I live in a strange neighborhood on Manhattan’s upper west side. My neighbors include white people living in public housing, “the projects” next door, and wealthy black people living in multi-million dollar brownstones. Tricky place to judge a book by its cover, as even the cops have figured out. My building is a mix of races. The effect of this is to realize that the big differences among people are within and not between groups. People in my building and on my block don’t like other people, often people in their own racial or religious group. But they don’t make group judgements because they know and live with other – non-annoying – people in that group. We also have the great leveler, the subway system where you interact with all kinds of people.
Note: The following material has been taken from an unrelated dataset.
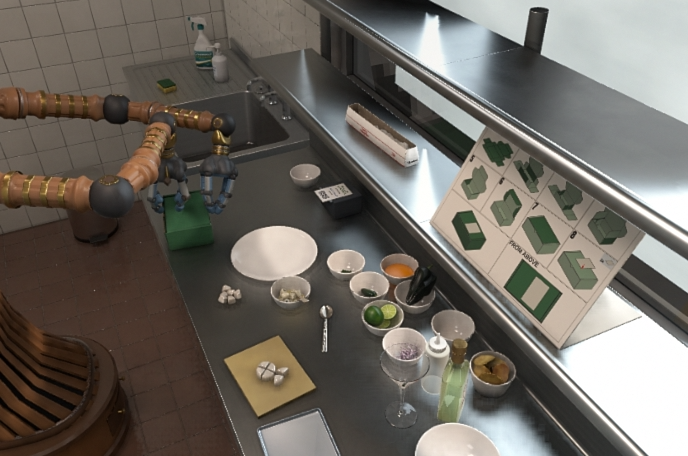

The point in this is to take Milwaukee’s pattern of segregation out of the realm of blaming and labeling, and, as Ms. Samari does, present it as a problem to be solved. The starting point being to name the problem and what happens because of it. In that sense, I would add a couple of points to her narrative, and would be very interested in her response to them. First, segregation and de-industrialization have produced not only poverty and isolation, but a deeply entrenched sense of pessimism about the possibilities for positive change on the city’s North Side. That pessimism seems to me to be pervasive, affecting the city’s political, philanthropic, corporate and community leaders across races, as well as residents. If you believe substantive change is not possible it won’t be. And, it has produced a zero-sum mentality in which community groups see everyone else as a competitor for a small pool of available dollars. Two points: there is a need to address the issue of pessimism frontally, and to realize that sometimes, throwing money at problems is the solution, or at least a big part of it.
Then, it seems to me to be important to acknowledge that a child born into a poor family on the North Side today is pretty certain to grow up in a segregated community. That does not mean that he or she can’t grow up in a healthy community and have opportunities for a happy and successful life. And that, as Ms. Samari points out, that his or her talents will stay in Milwaukee. It is a depressing reality that when I talk to Black friends who have left Milwaukee, to a person, they say they would never return to live there. Or to talk to a Black hotel manager who, when asked to compare Milwaukee to her hometown, Memphis, said, “Oh, Milwaukee is way worse.”
Dominique Samari’s column should be a starting point for moving toward real action, and not the kinds of “let’s do something” steps that she identifies that don’t lead anywhere. Given the times, there is an opportunity to take actions that are commensurate with the scale of the problems that these communities face. Will the city’s leaders seize that opportunity? History says the answer to that question is “no.” They should all read – and reread – Ms. Samari’s words.